My lucky break was not finishing my education. It’s probably hard for an outsider to see the upside in having your home situation implode just when school starts to get serious, to go to work for a boss doing some menial job in your teens, no diploma, no future as far as anybody could see. But this helped me in so many ways that I really should be grateful for it.
For one, the guys that I worked with in the mailroom were a pretty rough bunch, but they also were very fair and wouldn’t play favorites just because I was a scrawny kid. On my first day there - which I was pretty sure would be my last - I held them all up. Those guys were ridiculously strong, they made it look so easy. It doesn’t help when the mailbags that you need to haul around and sort weigh more than you do. But rather than doing my work for me or helping me directly the men in the mailroom helped me in a completely different way. They simply stood by chitchatting waiting patiently for me to finish my part of the shift. One memorable moment was when I really was about to give up when the shift boss (a guy that was maybe 5’ tall but also just as wide) told me: “You don’t have to move that bag in one go” hinting that if I opened the bag to do it in pieces that would be fine by him as long as it got done. Those bags were so heavy that at times I was convinced they were pranking me by having one nailed to the floorboards.
Not a bad word, no insults. When I was finally done and the last bag was in the truck to be brought to the trainstation they all said their goodbyes and did it all over again the next day. Little by little I got faster, I really owed them that much. Running mail was the easy bit for me, hauling around bags and keeping up definitely was not. It took me 6 months to get to the point where I could say I managed to keep up with the rest, I was never threatened with being fired for being slow or anything, simply the pressure of knowing that everybody is waiting for you was enough to push me. I earned just enough for a bit of food left over after paying rent once I moved to a one-room appartment in Amsterdam. 700 guilders of income, 500 guilders of rent, 200 guilders to live off. It seemed quite luxurious in one way but in another it was very depressing, not being able to save enough for new gear and especially not enough for buying books. Fortunately public libraries were stocked well with books on all kinds of subjects, and my library card saw some pretty intensive use.
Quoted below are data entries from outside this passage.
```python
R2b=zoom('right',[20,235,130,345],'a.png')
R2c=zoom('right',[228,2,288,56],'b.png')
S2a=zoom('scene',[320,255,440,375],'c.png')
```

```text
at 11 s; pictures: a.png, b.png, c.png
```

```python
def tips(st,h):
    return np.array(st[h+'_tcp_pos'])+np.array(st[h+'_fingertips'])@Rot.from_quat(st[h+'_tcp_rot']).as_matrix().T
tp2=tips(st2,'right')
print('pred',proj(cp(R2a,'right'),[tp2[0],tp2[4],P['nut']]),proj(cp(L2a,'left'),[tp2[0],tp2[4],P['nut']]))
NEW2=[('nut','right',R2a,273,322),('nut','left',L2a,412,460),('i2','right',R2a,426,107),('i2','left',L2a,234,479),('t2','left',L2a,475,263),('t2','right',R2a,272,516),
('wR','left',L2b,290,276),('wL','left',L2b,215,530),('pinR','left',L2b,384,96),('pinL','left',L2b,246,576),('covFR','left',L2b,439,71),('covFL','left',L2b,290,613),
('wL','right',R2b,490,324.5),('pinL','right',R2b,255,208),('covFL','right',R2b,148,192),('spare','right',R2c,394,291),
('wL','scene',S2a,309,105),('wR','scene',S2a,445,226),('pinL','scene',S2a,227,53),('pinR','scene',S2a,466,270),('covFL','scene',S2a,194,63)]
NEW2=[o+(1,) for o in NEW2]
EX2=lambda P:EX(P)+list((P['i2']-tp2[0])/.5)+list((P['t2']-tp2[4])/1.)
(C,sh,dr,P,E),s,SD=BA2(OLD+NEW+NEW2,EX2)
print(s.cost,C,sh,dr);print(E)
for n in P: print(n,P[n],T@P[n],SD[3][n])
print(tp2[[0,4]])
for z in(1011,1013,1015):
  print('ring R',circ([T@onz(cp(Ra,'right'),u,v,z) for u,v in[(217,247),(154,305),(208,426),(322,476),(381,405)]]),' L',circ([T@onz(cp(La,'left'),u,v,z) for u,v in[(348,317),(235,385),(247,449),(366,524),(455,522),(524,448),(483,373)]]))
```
So not completing my education (aside from a typing diploma and grade school, later augmented with a driving license) was in a way a lucky break. It gave me a very strong motivation to claw my way out of the situation I was in, it gave me a bunch of ersatz parents that taught me the value of honest hard work and many other things besides. I got to know most of them outside of work as well, repairing their hi-fi gear and televisions, and I got to see how a bank worked from the inside. Being a mail runner has one huge advantage over any other job which is that you get to know everybody, from the board of directors all the way to the print shop. Little by little I started to figure out by traffic analysis how the various departments interacted with each other.
I really can’t help it. Give me any piece of machinery, a computer program or a corporation and I have to figure out how it works. Nothing vexes me more than to have something that I can’t understand or figure out. On my desk a very dog eared ‘Essentials of Genetics’ by Klug & Cummings (thanks Marcela!), a book on the construction of lattice grids (Makowski), a book on heat pumps and Stirling engines and yet another on fuzzy logic. By not finishing school I never had a hard line that told me that I was ‘done’ with my education, so instead of relaxing after getting my diploma I just kept on reading and learning as much as I could. It simply never stopped, there was no ‘now I’m educated’ feeling. Rather the opposite, with every bit of knowledge you acquire you only realize all the more how much is still missing and blank. And working for a bank gave me lots of opportunities for learning. They had a course (‘NIBE’) which taught you lots more than what you could infer from moving mail from one department to another, so I worked my way (unoficially) through the course books.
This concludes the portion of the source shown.